One chef’s social experiment: Charge minorities $12, white people $30.

Approach Tunde Wey’s lunch counter/sociology experiment at the Roux Carre market in New Orleans, and — if you’re white — you’ll have a decision to make. And it’s not just whether you want to try his jollof rice or his fried plantains. Wey serves his Nigerian food with a lesson about racial wealth disparity: The median income among African American households in New Orleans is only $25,806, compared to $64,377 for white households. According to the Urban Institute, the national average wealth of white families is $919,000, while the average wealth of black families is $140,000. Wey will share some stats with his customers, and then he’ll tell them the price of their lunch.

If they’re a person of color, they pay $12. If they’re white, he’ll tell them they can either pay $12, or they can pay $30 — two and a half times the base price, which reflects the wealth disparity in New Orleans. He tells them the profits will be redistributed to people of color, but not as charity — just to any minority customers of his who want it, regardless of their income or circumstance.

“When I tell black folks what’s happening, 90 percent of them start laughing, like, ‘For real?’ They’re tickled,” he said. “White folks, there’s this blank — ” he paused and laughed, “— this blank look. They’re like, ‘Huh, okay.’”

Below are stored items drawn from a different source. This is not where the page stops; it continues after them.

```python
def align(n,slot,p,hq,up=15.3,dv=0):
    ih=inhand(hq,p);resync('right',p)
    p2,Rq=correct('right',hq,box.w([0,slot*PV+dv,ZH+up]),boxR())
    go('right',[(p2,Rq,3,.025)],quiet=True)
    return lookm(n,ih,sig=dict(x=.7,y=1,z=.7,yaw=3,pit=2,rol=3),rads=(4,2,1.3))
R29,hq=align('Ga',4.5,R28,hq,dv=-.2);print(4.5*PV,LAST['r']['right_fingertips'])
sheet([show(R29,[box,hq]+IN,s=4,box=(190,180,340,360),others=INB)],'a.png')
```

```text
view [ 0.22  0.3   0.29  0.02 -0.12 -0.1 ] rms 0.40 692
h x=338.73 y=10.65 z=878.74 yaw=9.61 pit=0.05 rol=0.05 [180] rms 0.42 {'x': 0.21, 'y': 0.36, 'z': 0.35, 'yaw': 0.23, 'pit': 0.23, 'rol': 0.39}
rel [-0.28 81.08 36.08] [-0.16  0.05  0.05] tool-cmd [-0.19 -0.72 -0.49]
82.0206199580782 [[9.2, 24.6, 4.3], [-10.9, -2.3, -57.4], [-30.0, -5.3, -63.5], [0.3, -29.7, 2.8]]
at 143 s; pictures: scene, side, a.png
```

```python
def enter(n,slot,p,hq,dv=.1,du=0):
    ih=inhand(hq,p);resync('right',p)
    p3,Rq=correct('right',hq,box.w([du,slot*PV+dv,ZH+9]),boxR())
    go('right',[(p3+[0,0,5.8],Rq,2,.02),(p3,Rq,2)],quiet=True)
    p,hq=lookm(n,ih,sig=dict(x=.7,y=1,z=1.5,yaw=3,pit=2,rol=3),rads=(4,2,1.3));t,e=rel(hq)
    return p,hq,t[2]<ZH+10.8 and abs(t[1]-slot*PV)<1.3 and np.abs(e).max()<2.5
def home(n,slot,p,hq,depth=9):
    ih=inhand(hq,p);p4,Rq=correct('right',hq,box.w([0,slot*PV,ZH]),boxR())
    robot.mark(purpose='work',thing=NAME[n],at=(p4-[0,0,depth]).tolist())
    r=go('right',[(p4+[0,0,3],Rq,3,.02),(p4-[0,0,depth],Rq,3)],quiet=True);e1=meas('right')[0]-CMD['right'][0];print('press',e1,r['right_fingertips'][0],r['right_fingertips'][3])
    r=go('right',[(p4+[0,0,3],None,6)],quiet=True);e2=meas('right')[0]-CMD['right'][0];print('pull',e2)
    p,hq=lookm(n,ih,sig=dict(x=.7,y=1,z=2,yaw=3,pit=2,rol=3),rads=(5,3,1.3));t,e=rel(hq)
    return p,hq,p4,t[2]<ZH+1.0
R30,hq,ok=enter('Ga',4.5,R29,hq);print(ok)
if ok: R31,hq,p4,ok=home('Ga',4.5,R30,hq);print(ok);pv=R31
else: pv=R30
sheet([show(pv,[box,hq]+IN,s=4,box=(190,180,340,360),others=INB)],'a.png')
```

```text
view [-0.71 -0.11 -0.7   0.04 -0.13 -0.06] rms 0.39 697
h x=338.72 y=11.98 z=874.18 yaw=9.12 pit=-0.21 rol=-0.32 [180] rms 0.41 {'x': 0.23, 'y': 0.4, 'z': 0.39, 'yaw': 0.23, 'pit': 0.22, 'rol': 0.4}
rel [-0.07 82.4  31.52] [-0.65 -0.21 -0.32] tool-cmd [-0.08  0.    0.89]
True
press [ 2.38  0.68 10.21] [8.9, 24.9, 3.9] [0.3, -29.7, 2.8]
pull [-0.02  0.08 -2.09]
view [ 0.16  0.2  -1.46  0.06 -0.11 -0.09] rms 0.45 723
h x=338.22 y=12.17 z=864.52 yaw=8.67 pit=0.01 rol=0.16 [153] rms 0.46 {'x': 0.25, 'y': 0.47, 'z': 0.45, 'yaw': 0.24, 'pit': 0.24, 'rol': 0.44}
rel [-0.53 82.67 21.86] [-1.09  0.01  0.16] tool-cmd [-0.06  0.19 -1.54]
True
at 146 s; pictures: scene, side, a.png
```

Wey is familiar with that look. In 2016, he traveled across the country hosting a dinner series he called “Blackness in America.” He would cook a Nigerian feast for his guests and engage them in conversation about some of the most pervasive problems facing our country, such as racism, sexism and police brutality. Black guests found these discussions cathartic, while many white guests found them uncomfortable. “White folks or privileged folks are quick to try to find a solution, or ask for a solution, as opposed to sitting in the discomfort,” Wey told The Washington Post during one of the dinners.